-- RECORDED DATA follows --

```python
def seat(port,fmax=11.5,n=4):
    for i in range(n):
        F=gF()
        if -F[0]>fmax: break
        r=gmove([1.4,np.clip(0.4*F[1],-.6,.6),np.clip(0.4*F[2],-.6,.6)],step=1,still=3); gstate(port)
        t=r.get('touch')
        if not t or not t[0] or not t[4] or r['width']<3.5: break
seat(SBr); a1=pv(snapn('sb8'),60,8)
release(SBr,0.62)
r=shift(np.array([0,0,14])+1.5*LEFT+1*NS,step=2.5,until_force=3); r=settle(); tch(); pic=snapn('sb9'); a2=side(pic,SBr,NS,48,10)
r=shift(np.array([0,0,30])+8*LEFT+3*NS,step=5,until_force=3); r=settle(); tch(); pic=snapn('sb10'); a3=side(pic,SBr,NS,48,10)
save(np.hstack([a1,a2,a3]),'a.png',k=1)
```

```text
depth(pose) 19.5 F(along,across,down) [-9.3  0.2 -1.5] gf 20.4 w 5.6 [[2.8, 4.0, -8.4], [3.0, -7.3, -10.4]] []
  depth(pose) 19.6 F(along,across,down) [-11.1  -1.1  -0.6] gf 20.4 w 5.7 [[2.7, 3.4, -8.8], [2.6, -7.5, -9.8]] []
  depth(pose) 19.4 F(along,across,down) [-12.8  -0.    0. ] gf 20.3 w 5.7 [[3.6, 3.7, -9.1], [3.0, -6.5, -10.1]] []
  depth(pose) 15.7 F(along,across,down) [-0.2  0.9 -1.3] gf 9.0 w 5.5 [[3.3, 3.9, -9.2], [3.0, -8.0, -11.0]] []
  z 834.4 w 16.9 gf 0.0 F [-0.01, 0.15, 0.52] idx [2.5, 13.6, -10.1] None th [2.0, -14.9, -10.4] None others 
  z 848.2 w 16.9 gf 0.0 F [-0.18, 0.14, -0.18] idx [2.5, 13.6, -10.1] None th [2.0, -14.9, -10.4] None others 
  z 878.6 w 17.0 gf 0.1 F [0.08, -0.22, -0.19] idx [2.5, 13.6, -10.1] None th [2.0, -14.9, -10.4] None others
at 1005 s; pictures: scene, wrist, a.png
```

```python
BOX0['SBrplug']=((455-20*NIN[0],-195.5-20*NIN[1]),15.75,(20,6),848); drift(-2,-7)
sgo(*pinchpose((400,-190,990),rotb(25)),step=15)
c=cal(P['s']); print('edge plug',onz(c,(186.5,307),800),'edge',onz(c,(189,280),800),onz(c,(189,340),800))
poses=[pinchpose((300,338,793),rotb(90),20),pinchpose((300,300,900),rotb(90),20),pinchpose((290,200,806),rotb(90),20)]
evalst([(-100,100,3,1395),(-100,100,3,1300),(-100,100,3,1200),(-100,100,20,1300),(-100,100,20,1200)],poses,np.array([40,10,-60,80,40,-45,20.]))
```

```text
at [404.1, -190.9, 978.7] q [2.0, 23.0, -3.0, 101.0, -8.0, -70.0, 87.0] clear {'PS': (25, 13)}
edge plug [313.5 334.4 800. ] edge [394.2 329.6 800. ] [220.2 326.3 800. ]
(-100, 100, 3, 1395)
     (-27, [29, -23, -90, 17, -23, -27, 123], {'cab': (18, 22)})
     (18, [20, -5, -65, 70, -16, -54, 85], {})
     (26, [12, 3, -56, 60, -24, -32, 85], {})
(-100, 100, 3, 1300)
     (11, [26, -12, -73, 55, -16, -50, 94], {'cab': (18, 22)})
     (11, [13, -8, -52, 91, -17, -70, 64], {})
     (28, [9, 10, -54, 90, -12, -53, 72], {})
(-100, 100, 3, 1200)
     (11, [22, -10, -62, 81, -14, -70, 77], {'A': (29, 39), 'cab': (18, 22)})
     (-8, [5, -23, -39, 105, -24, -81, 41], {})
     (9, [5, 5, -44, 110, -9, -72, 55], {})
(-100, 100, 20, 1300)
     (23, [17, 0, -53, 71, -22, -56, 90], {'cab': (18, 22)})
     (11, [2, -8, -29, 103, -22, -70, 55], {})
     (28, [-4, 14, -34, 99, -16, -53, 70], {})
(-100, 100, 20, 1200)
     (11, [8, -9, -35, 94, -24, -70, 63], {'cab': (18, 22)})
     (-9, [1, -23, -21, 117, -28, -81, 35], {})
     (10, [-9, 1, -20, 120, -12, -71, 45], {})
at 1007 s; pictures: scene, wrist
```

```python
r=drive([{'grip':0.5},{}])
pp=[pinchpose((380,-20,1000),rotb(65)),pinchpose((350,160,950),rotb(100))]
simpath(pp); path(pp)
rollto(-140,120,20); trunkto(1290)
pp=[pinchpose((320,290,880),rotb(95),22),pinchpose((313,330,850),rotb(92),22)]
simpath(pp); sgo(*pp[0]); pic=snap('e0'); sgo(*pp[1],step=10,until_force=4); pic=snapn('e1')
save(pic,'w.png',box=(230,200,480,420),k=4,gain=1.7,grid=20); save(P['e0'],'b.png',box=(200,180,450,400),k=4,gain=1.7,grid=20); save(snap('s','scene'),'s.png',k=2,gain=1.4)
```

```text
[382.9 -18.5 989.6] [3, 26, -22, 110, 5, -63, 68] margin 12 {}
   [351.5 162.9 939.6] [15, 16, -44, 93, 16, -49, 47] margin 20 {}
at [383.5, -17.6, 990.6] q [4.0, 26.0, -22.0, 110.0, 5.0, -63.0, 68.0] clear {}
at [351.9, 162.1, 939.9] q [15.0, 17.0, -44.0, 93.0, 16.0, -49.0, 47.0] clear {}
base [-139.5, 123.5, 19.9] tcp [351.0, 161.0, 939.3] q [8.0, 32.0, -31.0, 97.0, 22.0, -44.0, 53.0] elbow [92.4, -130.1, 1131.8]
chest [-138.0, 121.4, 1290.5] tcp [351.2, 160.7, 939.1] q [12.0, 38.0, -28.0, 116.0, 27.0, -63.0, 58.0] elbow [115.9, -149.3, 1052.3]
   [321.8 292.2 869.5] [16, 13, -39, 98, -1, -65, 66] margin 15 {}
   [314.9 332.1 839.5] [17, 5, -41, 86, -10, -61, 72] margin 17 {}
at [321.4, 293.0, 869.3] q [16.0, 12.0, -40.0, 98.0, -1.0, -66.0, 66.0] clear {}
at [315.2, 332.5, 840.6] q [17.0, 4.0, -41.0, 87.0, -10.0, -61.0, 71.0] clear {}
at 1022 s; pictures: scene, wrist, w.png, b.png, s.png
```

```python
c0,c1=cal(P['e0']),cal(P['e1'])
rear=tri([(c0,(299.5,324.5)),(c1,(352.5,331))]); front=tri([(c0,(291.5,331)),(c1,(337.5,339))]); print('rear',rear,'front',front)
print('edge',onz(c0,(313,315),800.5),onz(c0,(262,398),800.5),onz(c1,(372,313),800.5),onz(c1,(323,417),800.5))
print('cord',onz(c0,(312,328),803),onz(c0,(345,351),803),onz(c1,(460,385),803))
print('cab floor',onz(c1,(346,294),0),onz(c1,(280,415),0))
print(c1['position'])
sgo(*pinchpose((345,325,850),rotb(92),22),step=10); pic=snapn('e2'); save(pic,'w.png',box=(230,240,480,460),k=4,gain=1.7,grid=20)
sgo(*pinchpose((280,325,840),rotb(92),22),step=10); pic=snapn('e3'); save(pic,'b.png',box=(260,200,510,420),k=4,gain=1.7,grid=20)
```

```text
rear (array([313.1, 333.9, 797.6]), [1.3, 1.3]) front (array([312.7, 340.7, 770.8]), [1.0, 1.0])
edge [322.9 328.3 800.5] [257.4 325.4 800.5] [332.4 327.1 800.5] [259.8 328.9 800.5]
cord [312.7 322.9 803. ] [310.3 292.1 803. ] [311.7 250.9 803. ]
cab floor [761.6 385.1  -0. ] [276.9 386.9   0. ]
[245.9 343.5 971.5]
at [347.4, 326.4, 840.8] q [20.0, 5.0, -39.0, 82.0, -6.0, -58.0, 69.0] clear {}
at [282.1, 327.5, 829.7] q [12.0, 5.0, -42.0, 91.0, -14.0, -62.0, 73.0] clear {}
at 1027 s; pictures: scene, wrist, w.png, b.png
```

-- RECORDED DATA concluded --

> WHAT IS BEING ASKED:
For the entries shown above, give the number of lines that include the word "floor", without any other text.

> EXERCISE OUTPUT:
2